Other income (expense), net decreased $1.3 million to a net expense of $47,000 in the first three months of 2011. Changes in exchange rates from the time we recognize revenue until the client pays resulted in a net loss of $2.5 million in the first three months of 2011, down from a net gain of $0.5 million in the first three months of 2010. This loss was partially offset by a $1.2 million increase in interest income.

Net income of $37.6 million in the first three months of 2011 represents an increase of 118.6% from $17.2 million in the first three months of 2010. Net income per diluted share of $0.32 in the first three months of 2011 represents a 128.6% increase from $0.14 net income per diluted share in the first three months of 2010. Net income changed for various reasons as explained above.

We held $78.7 million and $77.6 million, net of unrealized losses, in auction rate securities at December 31, 2010 and March 31, 2011, respectively. Our portfolio of investments in auction rate securities consists principally of interests in government-guaranteed student loans, insured municipal debt obligations and municipal preferred auction rate securities. We classified our entire balance of auction rate securities as long-term investments as of March 31, 2011 due to continuing uncertainties about the liquidity of the auction rate securities market. We also recorded unrealized losses on these investments of $14.2 million and $15.3 million as of December 31, 2010 and March 31, 2011, respectively. We concluded that this impairment was temporary because of our ability to hold the auction rate securities until the fair value recovers and we have no current plans to sell the securities. We will continue to review the classification and valuation of these securities on a quarterly basis.

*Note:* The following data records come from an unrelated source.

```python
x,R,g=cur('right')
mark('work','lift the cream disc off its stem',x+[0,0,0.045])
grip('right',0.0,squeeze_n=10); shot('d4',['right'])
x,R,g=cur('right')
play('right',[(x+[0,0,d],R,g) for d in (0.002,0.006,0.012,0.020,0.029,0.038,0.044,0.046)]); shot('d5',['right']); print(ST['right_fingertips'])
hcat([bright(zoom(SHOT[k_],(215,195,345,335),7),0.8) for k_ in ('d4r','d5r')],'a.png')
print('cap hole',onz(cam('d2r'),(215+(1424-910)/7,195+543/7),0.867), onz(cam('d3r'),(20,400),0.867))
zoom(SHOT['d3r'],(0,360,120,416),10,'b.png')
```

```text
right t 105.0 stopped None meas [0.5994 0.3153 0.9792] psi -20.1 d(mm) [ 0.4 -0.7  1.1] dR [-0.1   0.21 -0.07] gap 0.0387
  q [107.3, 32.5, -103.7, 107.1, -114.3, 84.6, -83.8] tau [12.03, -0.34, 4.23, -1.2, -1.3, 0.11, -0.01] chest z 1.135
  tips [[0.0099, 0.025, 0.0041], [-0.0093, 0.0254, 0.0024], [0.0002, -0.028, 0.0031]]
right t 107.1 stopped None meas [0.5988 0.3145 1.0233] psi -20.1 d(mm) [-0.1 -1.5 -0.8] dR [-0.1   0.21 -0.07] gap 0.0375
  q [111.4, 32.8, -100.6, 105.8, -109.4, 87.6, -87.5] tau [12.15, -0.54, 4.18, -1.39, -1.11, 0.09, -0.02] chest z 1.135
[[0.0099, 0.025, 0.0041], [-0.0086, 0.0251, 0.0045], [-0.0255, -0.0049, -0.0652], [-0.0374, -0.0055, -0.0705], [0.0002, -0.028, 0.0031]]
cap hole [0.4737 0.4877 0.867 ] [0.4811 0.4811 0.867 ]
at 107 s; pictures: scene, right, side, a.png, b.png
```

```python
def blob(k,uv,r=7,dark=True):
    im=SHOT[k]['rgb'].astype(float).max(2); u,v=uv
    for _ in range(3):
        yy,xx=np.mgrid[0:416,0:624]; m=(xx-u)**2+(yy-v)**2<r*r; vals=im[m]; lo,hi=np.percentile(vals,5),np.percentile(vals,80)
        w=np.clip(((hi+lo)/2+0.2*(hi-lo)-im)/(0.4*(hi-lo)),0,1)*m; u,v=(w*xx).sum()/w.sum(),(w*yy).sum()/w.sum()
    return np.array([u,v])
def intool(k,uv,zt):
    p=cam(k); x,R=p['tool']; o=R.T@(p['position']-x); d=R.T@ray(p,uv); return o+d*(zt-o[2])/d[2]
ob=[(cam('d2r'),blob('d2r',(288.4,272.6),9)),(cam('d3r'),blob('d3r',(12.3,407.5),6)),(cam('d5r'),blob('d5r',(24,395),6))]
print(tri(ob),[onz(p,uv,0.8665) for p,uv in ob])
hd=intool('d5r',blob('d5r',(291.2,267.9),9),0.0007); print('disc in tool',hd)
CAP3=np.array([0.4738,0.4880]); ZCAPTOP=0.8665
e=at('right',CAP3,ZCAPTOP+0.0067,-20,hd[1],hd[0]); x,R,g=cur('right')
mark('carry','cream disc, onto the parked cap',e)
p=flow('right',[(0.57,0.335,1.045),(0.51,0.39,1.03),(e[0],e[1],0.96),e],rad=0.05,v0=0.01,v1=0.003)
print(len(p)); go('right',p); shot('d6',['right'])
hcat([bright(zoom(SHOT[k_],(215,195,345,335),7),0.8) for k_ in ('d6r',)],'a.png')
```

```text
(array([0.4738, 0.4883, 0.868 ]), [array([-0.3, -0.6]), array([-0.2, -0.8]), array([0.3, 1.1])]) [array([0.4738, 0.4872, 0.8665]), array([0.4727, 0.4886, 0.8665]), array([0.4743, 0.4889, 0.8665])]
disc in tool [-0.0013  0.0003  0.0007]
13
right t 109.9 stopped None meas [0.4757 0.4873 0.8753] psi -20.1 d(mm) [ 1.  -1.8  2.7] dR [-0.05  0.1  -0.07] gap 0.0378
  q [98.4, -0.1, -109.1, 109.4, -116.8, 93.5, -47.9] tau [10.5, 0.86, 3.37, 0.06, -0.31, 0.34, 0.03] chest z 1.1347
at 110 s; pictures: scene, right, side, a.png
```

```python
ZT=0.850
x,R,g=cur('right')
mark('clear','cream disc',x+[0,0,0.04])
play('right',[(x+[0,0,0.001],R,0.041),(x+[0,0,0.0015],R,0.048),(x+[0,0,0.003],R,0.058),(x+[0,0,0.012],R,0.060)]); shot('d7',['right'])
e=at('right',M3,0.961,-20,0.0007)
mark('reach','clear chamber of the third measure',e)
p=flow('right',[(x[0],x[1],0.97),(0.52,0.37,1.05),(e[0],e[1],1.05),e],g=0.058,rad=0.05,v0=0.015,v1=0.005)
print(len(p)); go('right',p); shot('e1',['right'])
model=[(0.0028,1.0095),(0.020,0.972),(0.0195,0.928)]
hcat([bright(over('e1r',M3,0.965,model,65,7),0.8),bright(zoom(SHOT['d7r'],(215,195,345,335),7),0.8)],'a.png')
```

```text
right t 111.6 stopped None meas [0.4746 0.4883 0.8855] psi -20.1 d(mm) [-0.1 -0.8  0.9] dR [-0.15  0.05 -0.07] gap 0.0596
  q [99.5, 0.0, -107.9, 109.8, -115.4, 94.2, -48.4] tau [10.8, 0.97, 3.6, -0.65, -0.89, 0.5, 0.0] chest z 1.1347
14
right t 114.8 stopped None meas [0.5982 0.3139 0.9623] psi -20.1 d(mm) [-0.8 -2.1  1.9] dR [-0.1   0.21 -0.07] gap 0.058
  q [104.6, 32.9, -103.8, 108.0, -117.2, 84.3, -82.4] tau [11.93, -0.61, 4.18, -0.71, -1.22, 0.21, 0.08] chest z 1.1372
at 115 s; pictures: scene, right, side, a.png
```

In the first three months of 2011, our operating activities provided $41.9 million in cash as compared to $62.0 million for the same period last year. The change in operating cash flow was due primarily to a net change in operating cash receipts and payments totaling $35.8 million, a net-of-tax gain from equity investment of $1.6 million in the current period as compared to a net-of-tax loss from equity investment of $1.3 million in the three months ended March 31, 2010 partially offset by a $20.2 million increase in net income in the first three months of 2011 compared to the same period of 2010. The change in adjustments for accruals of expected future operating cash receipts and payments includes unearned income of $23.0 million, accrued income taxes of $11.9 million and other assets of $2.3 million. The change in adjustments to deferrals of past operating cash receipts and payments includes accounts receivable and unbilled services, net of ($57.1) million, other accrued expenses and deferred rent of ($9.6) million and payables to investigators of ($6.4) million. Fluctuations in receivables and unearned income occur on a regular basis as we perform services, achieve billing criteria, send invoices to clients and collect outstanding accounts receivable. This activity varies by individual client and contract. We attempt to negotiate payment terms that provide for payment of services prior to or soon after the provision of services, but the levels of unbilled services and unearned revenue can vary significantly from period to period.